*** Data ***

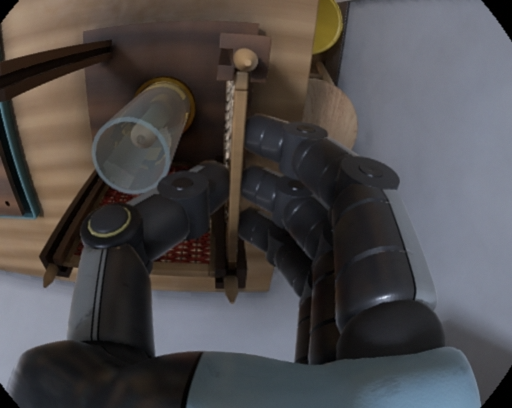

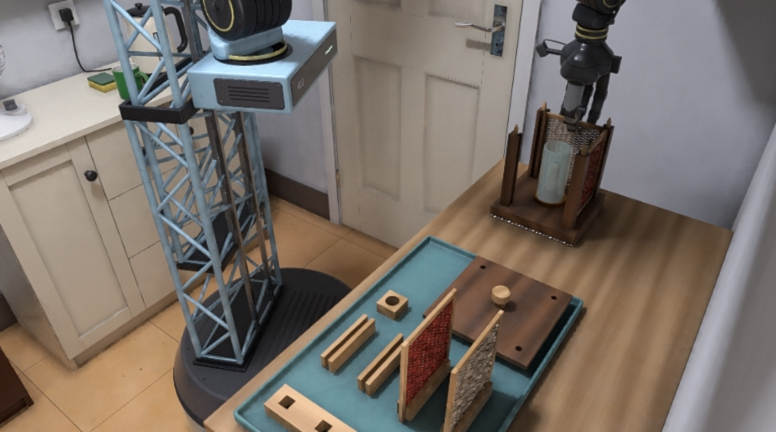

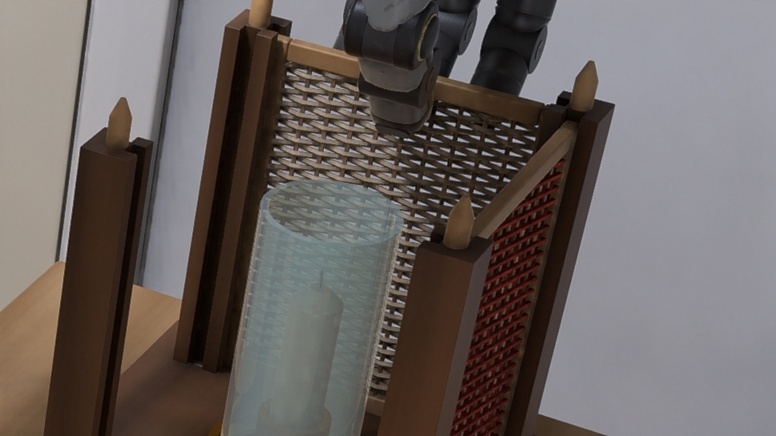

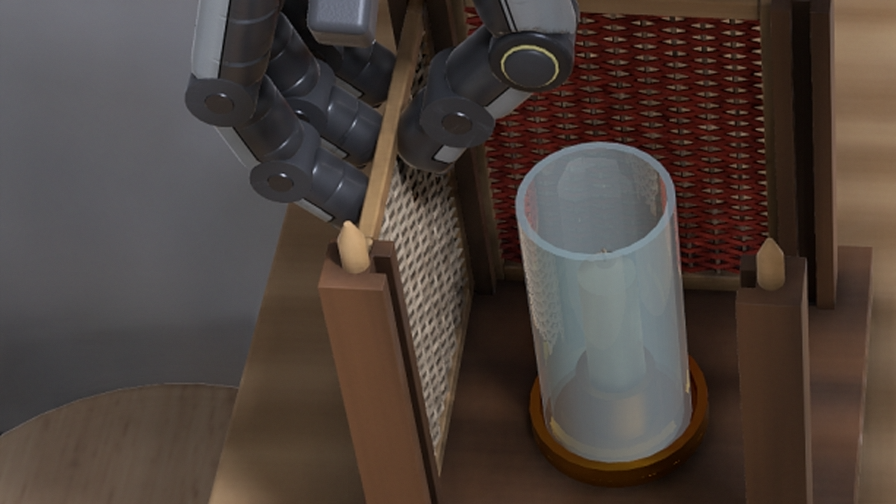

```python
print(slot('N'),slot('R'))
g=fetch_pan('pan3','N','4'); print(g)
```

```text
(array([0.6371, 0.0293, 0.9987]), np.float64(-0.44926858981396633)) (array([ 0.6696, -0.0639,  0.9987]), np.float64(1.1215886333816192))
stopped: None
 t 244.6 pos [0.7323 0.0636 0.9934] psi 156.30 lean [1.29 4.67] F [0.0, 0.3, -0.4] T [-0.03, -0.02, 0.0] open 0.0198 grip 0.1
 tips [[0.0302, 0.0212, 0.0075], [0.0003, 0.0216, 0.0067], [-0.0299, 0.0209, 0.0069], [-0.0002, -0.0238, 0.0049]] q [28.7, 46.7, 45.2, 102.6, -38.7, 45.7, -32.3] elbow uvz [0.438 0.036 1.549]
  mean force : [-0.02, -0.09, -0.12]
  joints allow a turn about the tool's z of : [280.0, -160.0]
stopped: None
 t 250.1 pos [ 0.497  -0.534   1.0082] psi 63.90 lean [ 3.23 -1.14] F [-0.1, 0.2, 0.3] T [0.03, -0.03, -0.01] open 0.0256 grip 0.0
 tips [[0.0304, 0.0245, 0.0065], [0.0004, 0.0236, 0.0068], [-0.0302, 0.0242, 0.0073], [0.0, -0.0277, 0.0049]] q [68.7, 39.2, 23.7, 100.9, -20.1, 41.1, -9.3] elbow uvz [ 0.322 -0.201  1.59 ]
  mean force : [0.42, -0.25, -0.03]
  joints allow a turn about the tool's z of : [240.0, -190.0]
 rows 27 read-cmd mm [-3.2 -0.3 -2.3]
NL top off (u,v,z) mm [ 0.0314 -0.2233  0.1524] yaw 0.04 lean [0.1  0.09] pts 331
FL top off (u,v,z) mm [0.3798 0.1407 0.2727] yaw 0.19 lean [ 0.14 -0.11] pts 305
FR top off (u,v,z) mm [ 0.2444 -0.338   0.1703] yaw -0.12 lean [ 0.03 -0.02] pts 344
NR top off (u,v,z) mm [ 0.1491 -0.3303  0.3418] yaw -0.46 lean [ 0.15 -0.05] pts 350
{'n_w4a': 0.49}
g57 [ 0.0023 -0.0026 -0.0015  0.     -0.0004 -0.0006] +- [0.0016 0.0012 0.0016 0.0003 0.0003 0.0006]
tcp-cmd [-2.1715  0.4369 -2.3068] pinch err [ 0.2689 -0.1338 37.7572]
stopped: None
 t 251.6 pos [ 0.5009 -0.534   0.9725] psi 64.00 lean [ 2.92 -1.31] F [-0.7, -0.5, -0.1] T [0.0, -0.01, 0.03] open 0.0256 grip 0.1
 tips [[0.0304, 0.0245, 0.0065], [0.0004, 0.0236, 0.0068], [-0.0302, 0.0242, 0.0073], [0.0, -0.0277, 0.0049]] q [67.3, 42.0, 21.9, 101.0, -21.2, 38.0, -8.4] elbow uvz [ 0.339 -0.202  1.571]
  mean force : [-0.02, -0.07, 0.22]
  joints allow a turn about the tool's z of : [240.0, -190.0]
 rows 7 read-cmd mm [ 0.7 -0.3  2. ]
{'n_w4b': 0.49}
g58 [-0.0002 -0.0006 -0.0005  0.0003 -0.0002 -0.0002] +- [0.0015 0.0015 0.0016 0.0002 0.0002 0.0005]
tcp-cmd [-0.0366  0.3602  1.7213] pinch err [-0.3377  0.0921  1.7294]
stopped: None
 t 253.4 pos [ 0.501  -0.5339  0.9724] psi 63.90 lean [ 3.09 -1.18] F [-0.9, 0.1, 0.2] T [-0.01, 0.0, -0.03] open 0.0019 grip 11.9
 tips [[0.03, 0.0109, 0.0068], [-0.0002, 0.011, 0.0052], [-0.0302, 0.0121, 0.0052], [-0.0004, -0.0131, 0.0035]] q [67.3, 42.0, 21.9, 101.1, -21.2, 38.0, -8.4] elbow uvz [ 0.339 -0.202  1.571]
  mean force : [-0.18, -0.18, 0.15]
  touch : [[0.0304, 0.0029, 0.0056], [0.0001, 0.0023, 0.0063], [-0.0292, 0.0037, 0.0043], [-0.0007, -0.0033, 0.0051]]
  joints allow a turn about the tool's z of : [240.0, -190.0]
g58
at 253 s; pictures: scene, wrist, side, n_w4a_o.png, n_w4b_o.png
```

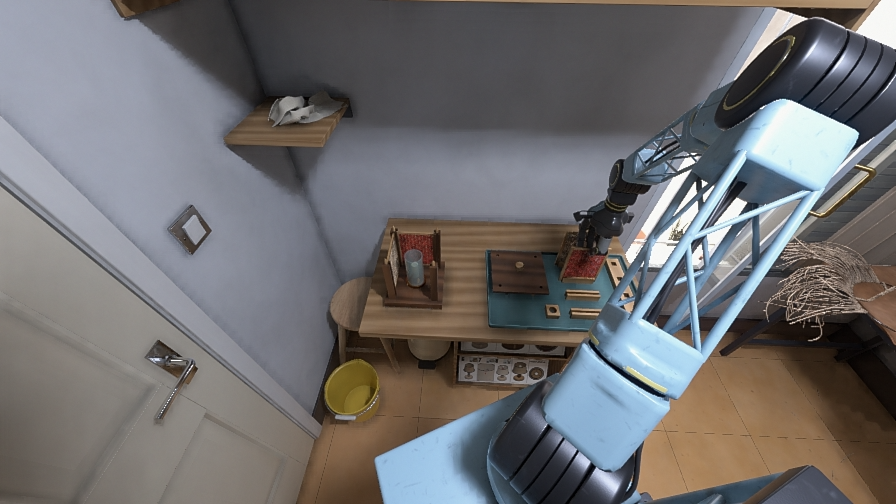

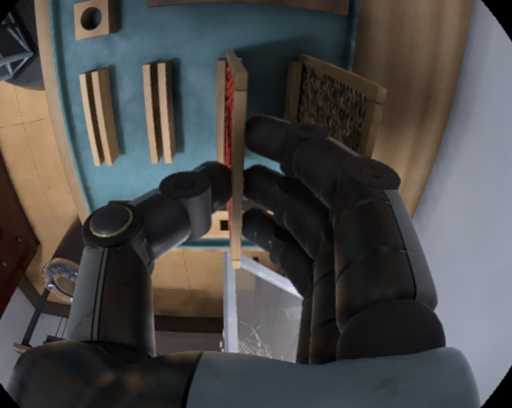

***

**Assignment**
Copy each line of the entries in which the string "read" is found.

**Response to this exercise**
 rows 27 read-cmd mm [-3.2 -0.3 -2.3]
 rows 7 read-cmd mm [ 0.7 -0.3  2. ]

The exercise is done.